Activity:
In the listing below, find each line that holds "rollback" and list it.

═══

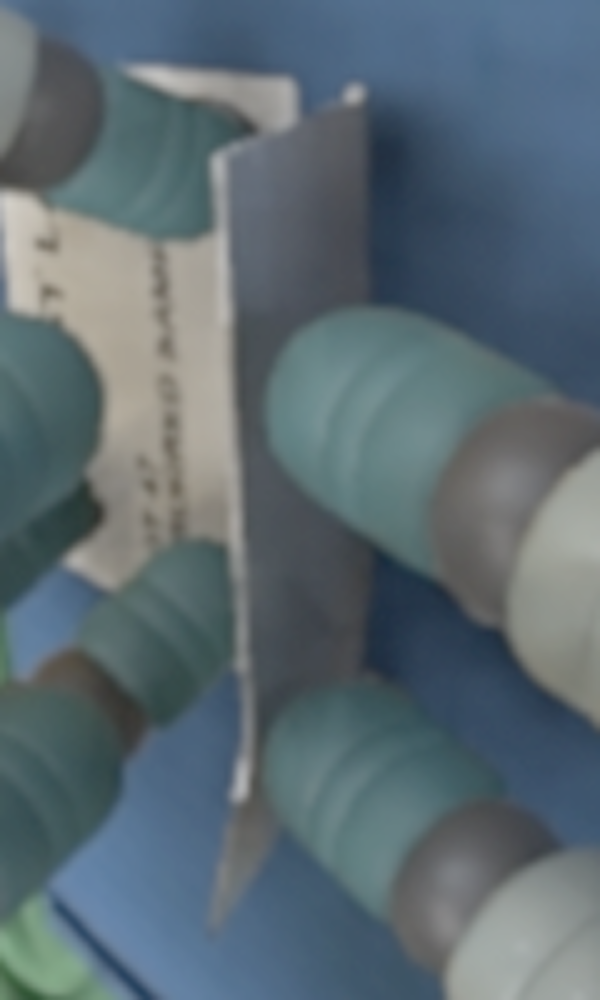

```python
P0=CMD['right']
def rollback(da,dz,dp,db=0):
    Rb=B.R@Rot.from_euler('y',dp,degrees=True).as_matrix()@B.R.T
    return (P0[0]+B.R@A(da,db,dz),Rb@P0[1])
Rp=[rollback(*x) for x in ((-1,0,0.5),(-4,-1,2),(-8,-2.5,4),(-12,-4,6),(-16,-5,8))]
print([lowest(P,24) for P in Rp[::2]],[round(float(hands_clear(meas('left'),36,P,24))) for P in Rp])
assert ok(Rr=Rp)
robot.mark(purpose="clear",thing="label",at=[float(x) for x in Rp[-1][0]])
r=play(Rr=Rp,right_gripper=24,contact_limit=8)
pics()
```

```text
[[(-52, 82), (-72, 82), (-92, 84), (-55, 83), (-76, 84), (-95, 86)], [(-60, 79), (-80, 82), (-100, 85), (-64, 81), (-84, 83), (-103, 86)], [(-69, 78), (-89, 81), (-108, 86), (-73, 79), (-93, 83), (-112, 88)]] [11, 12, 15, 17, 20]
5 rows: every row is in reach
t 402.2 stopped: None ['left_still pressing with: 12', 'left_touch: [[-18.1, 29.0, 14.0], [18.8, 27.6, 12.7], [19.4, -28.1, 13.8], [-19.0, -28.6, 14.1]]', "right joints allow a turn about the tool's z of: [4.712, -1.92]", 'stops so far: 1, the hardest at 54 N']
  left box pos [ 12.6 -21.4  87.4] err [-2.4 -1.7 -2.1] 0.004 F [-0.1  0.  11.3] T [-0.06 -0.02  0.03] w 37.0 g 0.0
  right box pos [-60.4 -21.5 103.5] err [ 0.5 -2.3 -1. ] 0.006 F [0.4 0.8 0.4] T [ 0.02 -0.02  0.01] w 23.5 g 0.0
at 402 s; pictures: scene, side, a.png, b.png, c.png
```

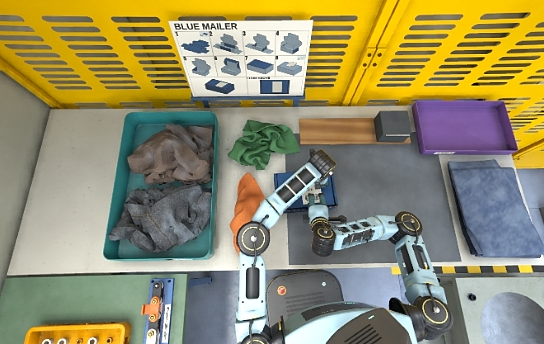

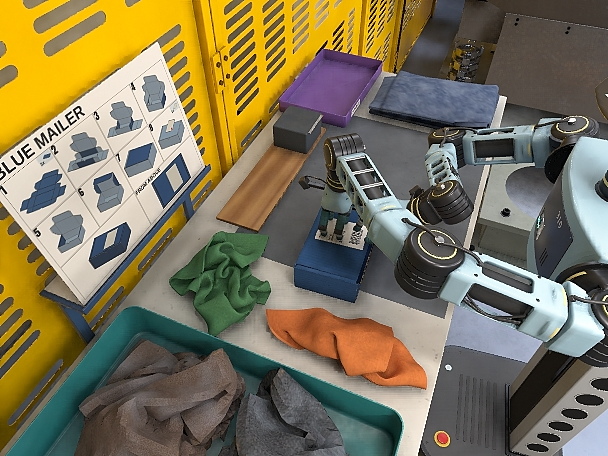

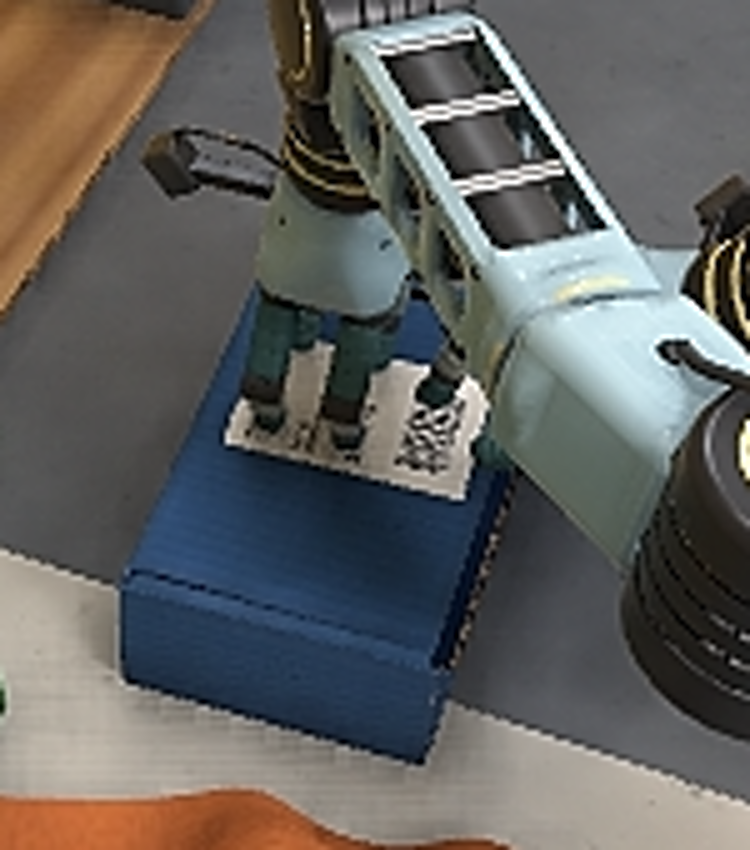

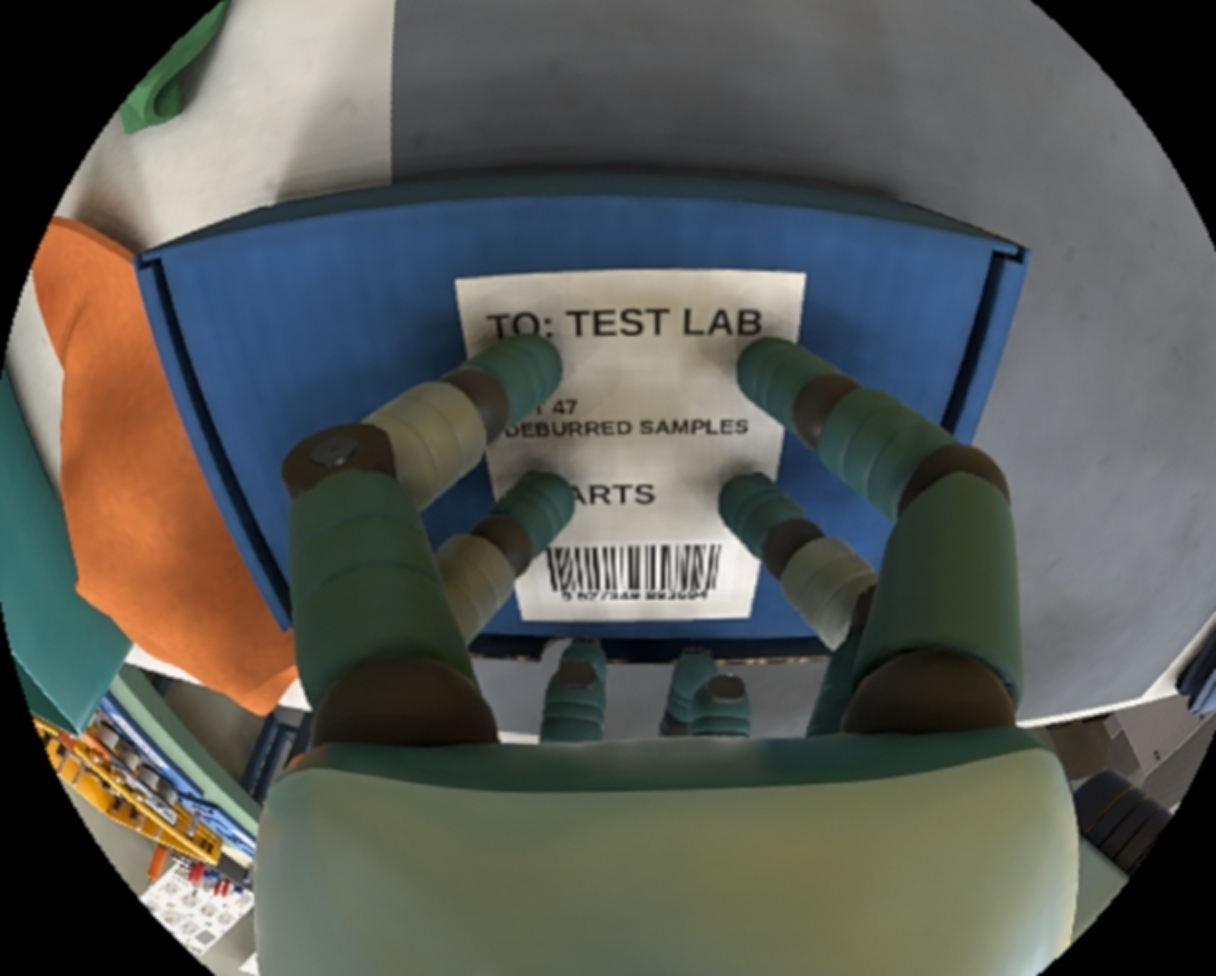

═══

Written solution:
def rollback(da,dz,dp,db=0):
Rp=[rollback(*x) for x in ((-1,0,0.5),(-4,-1,2),(-8,-2.5,4),(-12,-4,6),(-16,-5,8))]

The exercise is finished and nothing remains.